Toto Zurianto, alumni Fakultas Ekonomi USU (1986) dan Swinburne University of Technology, Melbourne (1994).
Lahir di Kayuaro (Kerinci, Jambi), pernah tinggal di Medan (1967-1970) dan (1976-1987), Lampahan (Aceh Tengah), Karang Inou (Aceh Timur), Padang (1975), dan di Jakarta (Cinere) sejak 1987. Pernah di Melbourne (1992-1994)!

Monday, 18 October 2010

Eat Pray Love

toto zurianto


Kadang-kadang, ketika kita secara sungguh-sungguh mencoba mengejar cita-cita kita sendiri (to help yourself), tiba-tiba, akhir dari pengejaran itu, ternyata, banyak sekali yang memberikan manfaat bagi orang lain (............ it end up helping tutti, everyone).

Film, Novel, Cerita Perjalanan, juga Cerita-cerita orang tua, atau Kisah-kisah kenabian, Cerita Spritual, juga cerita Kuliner, tetapi terutama Cerita Cinta, sering berperan seperti candu yang memabukkan. Membuat pembacanya terpesona, ingin mengalami peristiwanya, ingin merasakan kehangatan dan pelukan kekasihnya seperti cerita itu!

Kita pernah terpesona dengan Harry Porter, kita mengikuti terus ceritanya Andrea Hirata. Atau bagi generasi Pak Haidar Bagir, atau generasi “saya”, kitapun pernah menjadi tidak sabar mengharapkan kedatangan Marga T yang piawai meracuni kita dengan Karmilanya, atau kisah percintaan seputar mahasiswa dan kampus. Bahkan, siapa diantara kita yang tidak kenal Eddy D. Iskandar yang melahirkan Gita Cinta Dari SMA dan Berlalu Dalam Sunyi yang menghanyutkan dan membuat kita menangis!
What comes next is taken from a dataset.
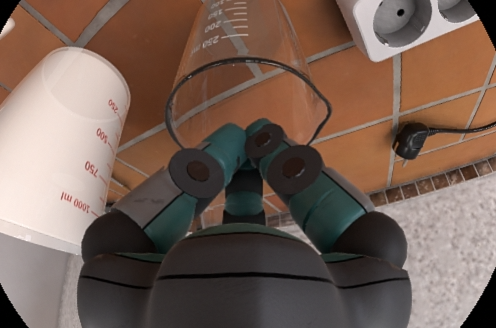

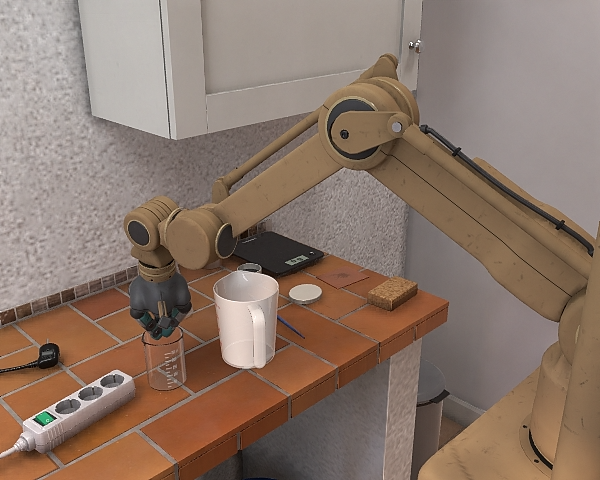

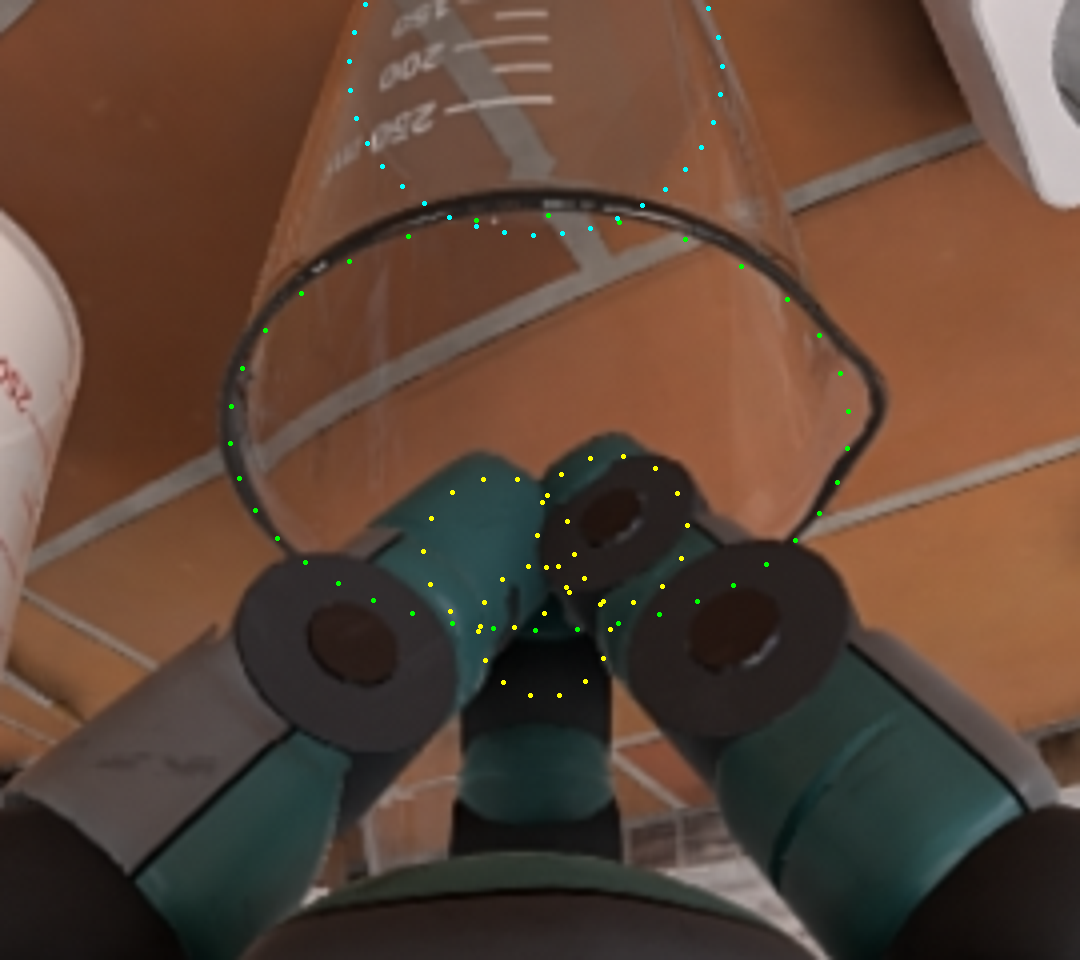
Sama seperti ketika kita membaca buku ini, ya Elizabeth Gilbert, dan kemudian ketika kita menonton filmnya yang manampilkan Julia Robert, juga artis pengalaman kita Christine Hakim dalam Eat Love and Pray, sungguh membuat kita menjadi terpesona.

Tentu saja, terutama bagian III buku ini yang dimulai dari Chapter 73 yang kesemuanya berkisah mengenai Indonesia, tentang Bali, dan terutama romantika pedesaan, persawahan dan pegunungan di Ubud.

Semua kita menjadi lebih egois, bahkan banyak diantara kita yang meninggalkan Bagian I, kisah-kisah Elizabeth Gilbert di Itali, yang selama 4 bulan dia mengembara, sambil berusaha mempelajari bahasa Itali yang telah diidam-idamkannya sejak kecil.

Bagi kita, Italia menjadi kurang menarik, sama seperti kita mengikuti Bab II yang mengambil kisah perjalanan yang lebih spritual di India. Kebanyakan kita, saya terlebih-lebih, menjadi tidak sabar dan ingin segera menikmati perjalanan Elizabeth di Ubud!

Saya tidak tahu, tetapi saya berusaha lebih objektif, memang terasa, bagian I dan bagian II cerita ini, tidak pernah melahirkan peristiwa-peristiwa yang mengejutkan bagi pengarangnya. Tidak ada hal yang kuat yang bisa menempatkan peristiwa belajar bahasa (Itali) sebagai sebagai kejadian yang akan membekas di sanubari pengarangnya. Mungkin peristiwa di India sedikit lebih menarik, terutama memperhatikan kisah dan pesta perkawinan yang mau tidak mau bersinggungan dengan peristiwa yang dialami oleh Elizabeth Gilbert yang mendorongnya untuk melakukan perjalanan di 3 negara.